The scissors had left no mark on her soft skin.
I kept repeating these facts to myself, trying to slow my hammering heart.
“We need to check her for weapons.” Trent methodically patted down Beth’s pockets. “Anything she could use to hurt herself or us if the ties fail.”
Dutch nodded, helping with the search despite his injury. They found nothing else, just a small tube of lip balm and a folded tissue. Such normal, human things. It made what had happened to Beth seem even more grotesque.
“How are you not like them?” I asked Dutch, the question bursting out before I could stop it. “Everyone else in town...”
He snorted, pressing his palm against his bleeding arm. “Never trusted the town supply. Not since ’78, when the mining company dumped into the reservoir. Got my own well.”
Trent sat back on his heels, wiping blood from his scratched cheek. He winced slightly as he shifted his weight, favoring his left side. “Your paranoia might have saved all our lives.”

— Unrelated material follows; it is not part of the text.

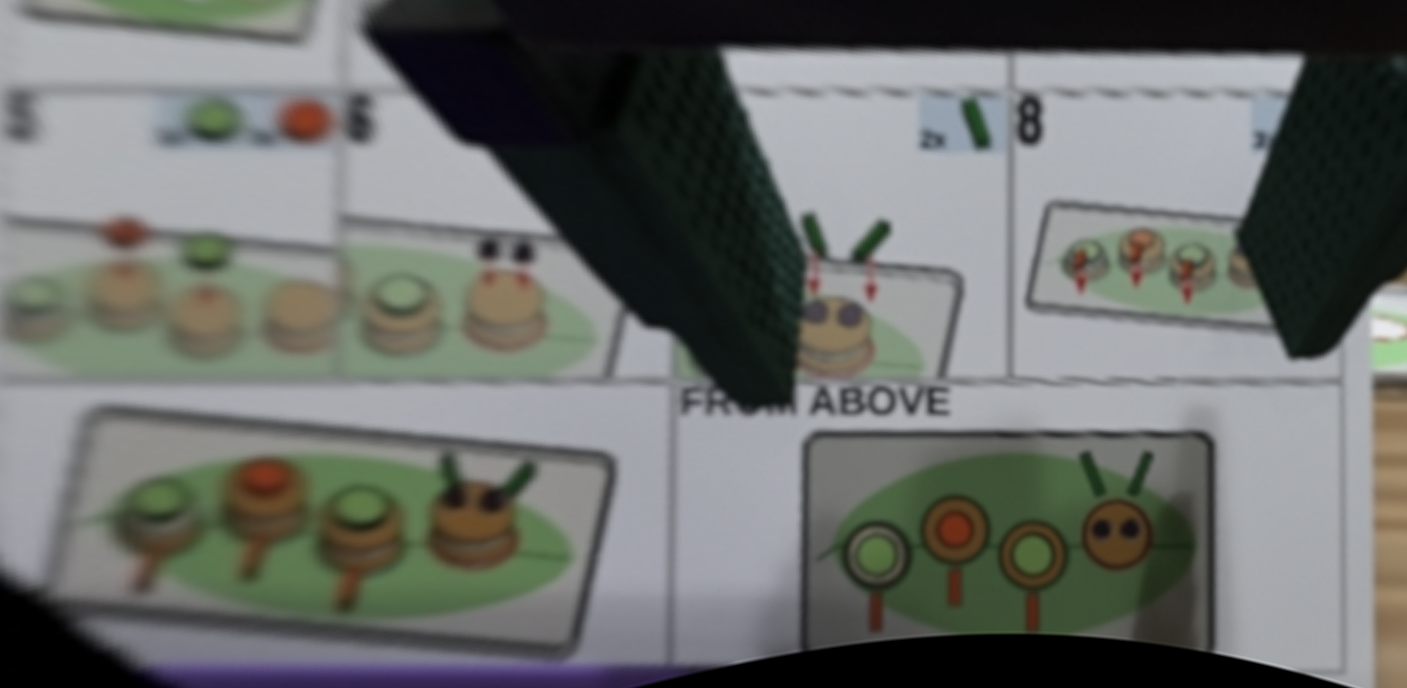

Beth had gone still on the floor, but her eyes remained open, staring at nothing. Occasionally, her body would twitch like someone having a bad dream. Was she in there, trapped inside her own mind, watching as her body tried to hurt a child she loved?
“What do we do with her?” I asked.
“Can’t leave her,” Dutch said. “Not like this. She might hurt herself trying to get free.”
“We have to leave her,” Trent said. “She’s too dangerous. Too unpredictable. And for all we know, they can track her.”
Sophia lifted her head from my shoulder, her face streaked with tears, to look at her teacher lying bound on the classroom floor. “Ms. Beth,” she whispered, and the heartbreak in those two words nearly shattered me.
“We need a safe place,” I said, forcing myself to think beyond the moment, beyond the terror we’d just survived. “Somewhere we can figure out what to do next.”
Dutch nodded. “Got just the place in mind. But we need to move fast. Won’t be long before the rest of them realize something’s wrong.”